Disclosed in this report any change in the registrant’s internal control over financial reporting that occurred during the registrant’s most recent fiscal quarter (the registrant’s fourth fiscal quarter in the case of an annual report) that has materially affected, or is reasonably likely to materially affect, the registrant’s internal control over financial reporting; and  


5.

The registrant’s other certifying officer(s) and I have disclosed, based on our most recent evaluation of internal control over financial reporting, to the registrant’s auditors and the audit committee of the registrant’s board of directors (or persons performing the equivalent functions):  


(a)

All significant deficiencies and material weaknesses in the design or operation of internal control over financial reporting which are reasonably likely to adversely affect the registrant’s ability to record, process, summarize and report financial information; and  


(b)

Any fraud, whether or not material, that involves management or other employees who have a significant role in the registrant’s internal control over financial reporting.  

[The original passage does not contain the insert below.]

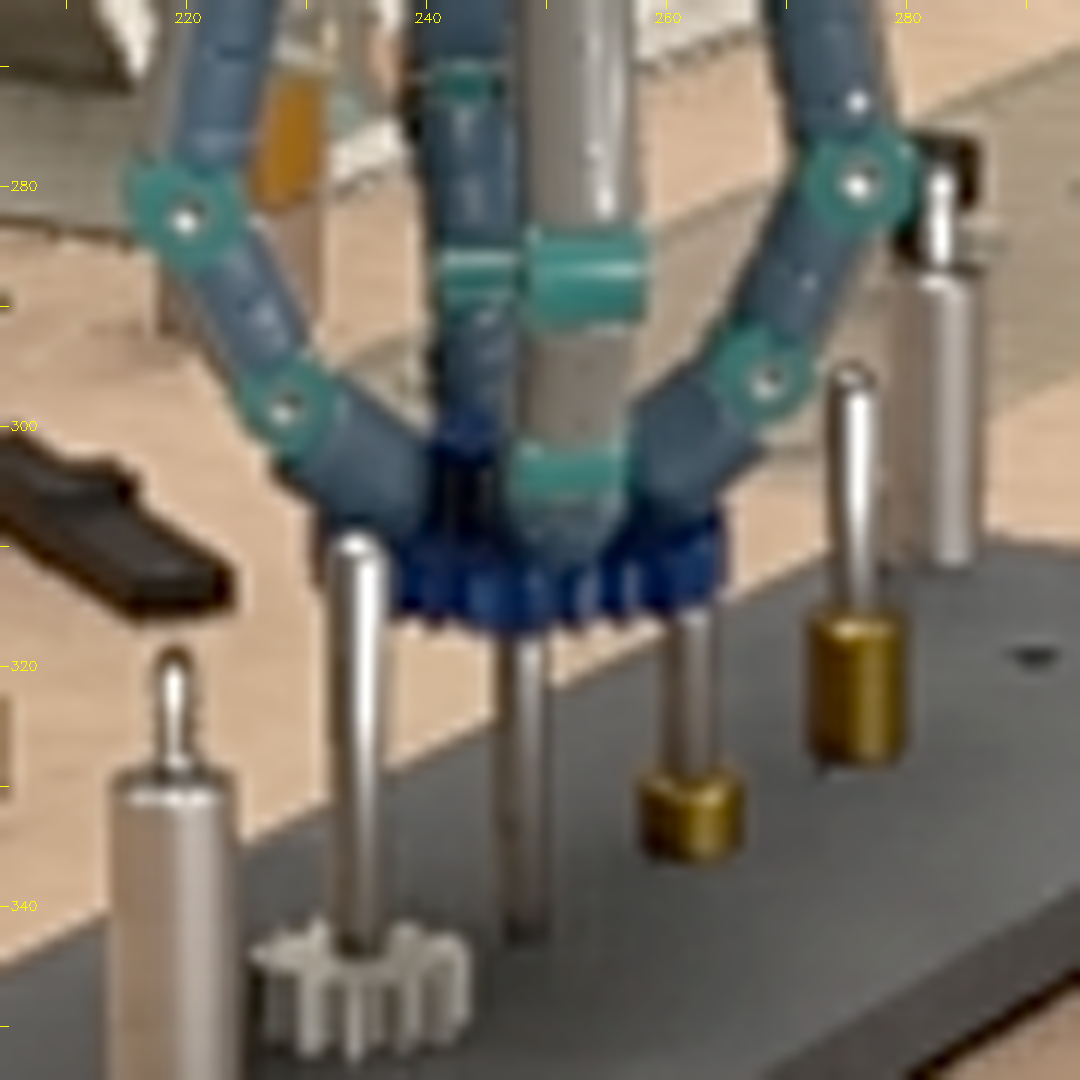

Date:     November 1, 2007



 

/s/ G. Kregg Lunsford

 

G. Kregg Lunsford

 

Executive Vice President

and Chief Financial Officer







Exhibit 32.1


CERTIFICATION OF CEO AND CFO PURSUANT TO 18 U.S.C. SECTION 1350

(Adopted Pursuant to Section 906 of the Sarbanes-Oxley Act of 2002)

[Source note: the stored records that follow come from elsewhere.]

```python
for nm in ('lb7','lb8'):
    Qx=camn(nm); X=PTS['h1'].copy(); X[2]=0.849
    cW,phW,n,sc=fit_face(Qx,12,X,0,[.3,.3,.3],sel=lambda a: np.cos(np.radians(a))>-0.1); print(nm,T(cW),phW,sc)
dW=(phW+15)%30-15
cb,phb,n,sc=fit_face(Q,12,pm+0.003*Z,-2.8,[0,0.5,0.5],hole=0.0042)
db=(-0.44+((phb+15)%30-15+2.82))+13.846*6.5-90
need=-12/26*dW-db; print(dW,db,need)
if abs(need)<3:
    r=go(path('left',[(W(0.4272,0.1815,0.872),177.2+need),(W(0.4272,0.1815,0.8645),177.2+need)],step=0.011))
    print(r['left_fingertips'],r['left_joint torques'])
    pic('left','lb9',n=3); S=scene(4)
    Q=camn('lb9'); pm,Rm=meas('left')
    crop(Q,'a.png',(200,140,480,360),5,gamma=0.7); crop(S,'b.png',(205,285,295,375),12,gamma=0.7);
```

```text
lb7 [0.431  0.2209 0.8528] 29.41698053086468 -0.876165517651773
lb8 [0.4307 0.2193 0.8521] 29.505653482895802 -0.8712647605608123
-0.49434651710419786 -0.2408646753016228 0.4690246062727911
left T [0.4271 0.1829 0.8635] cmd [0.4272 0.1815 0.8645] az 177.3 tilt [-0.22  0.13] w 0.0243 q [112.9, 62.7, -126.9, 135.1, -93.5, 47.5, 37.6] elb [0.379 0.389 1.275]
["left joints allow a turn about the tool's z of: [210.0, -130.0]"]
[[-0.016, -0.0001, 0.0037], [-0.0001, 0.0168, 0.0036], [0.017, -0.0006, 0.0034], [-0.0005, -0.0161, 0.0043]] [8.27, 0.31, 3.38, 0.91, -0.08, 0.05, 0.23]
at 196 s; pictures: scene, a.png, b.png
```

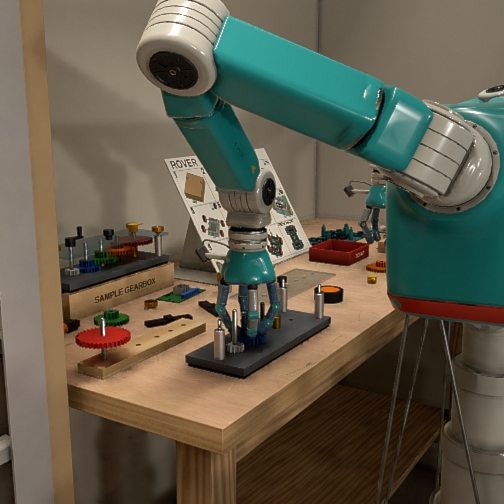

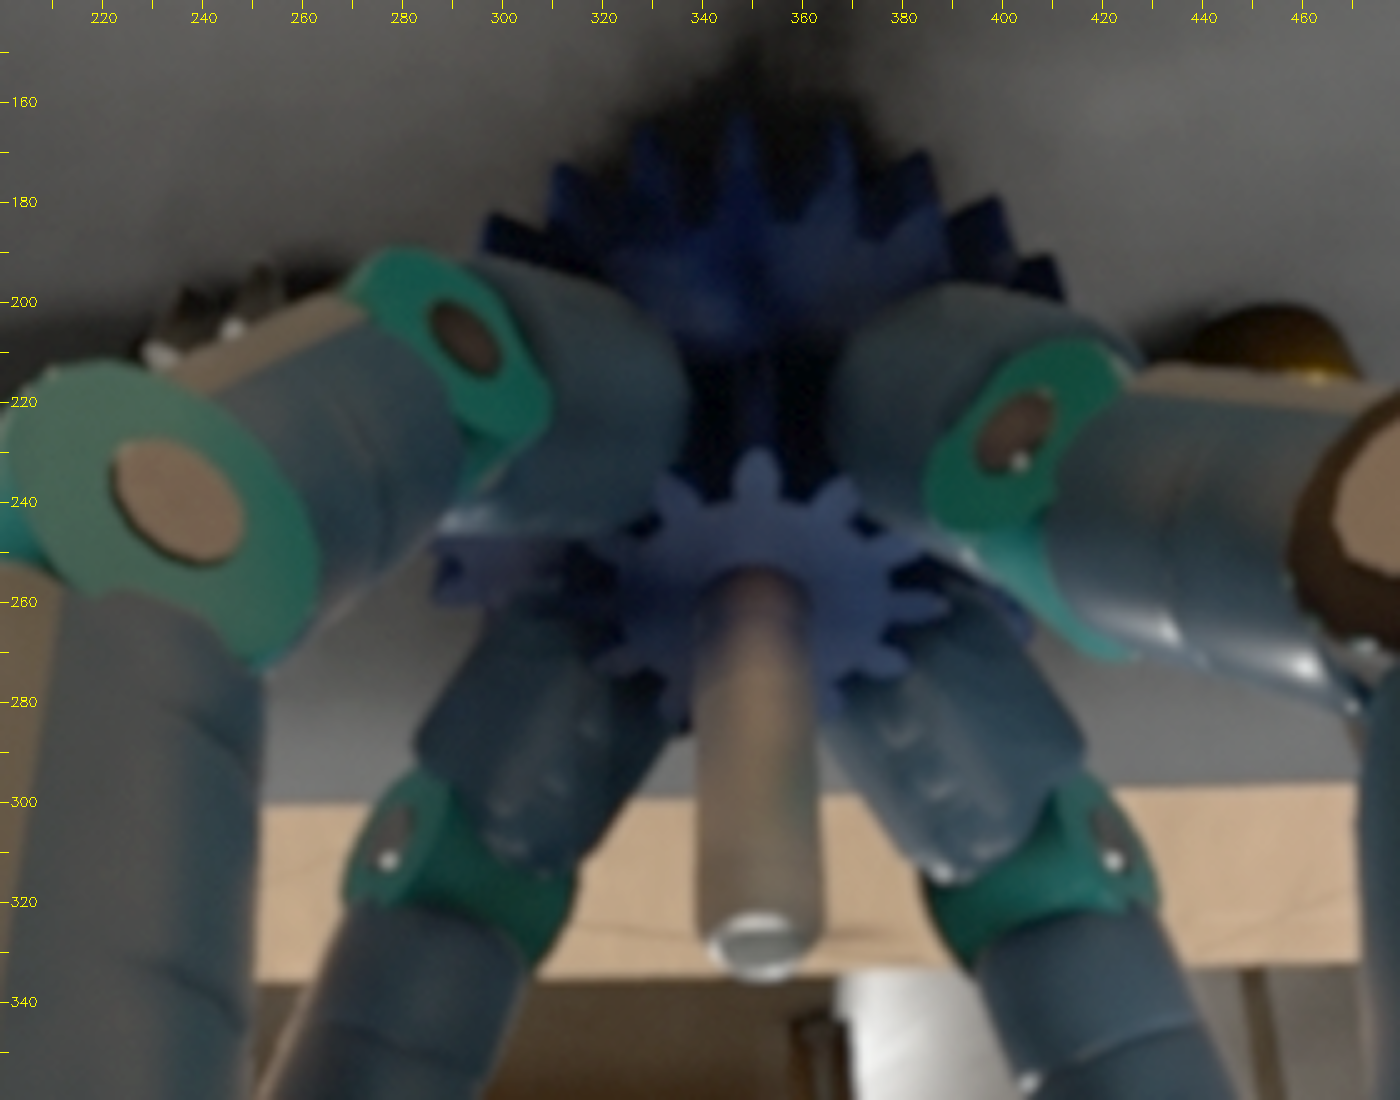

In connection with the Quarterly Report on Form 10-Q of Cal Dive International, Inc. (the “Company”) for the period ending September 30, 2007 as filed with the Securities and Exchange Commission on the date hereof (the “Report”), Quinn J. Hébert, as Chief Executive Officer of the Company, and G. Kregg Lunsford, as Chief Financial Officer of the Company, each hereby certifies, pursuant to 18 U.S.C. Section 1350, as adopted pursuant to Section 906 of the Sarbanes-Oxley Act of 2002, that:


(1)

The Report fully complies with the requirements of Section 13(a) of the Securities Exchange Act of 1934; and  


(2)

The information contained in the Report fairly presents, in all material respects, the financial condition and results of operations of the Company.  



Dated:   November 1, 2007




 

/s/ Quinn J. Hébert

 

Quinn J. Hébert

 

President and

Chief Executive Officer




 

/s/ G. Kregg Lunsford

 

G. Kregg Lunsford

 

Executive Vice President

and Chief Financial Officer



A signed original of this written statement required by Section 906 has been provided to the Company and will be retained by the Company and furnished to the Securities and Exchange Commission or its staff upon request.


This certification accompanies the Report pursuant to Section 906 of the Sarbanes-Oxley Act of 2002 and shall not be deemed filed by the Company for purposes of Section 18 of the Securities Exchange Act of 1934, as amended.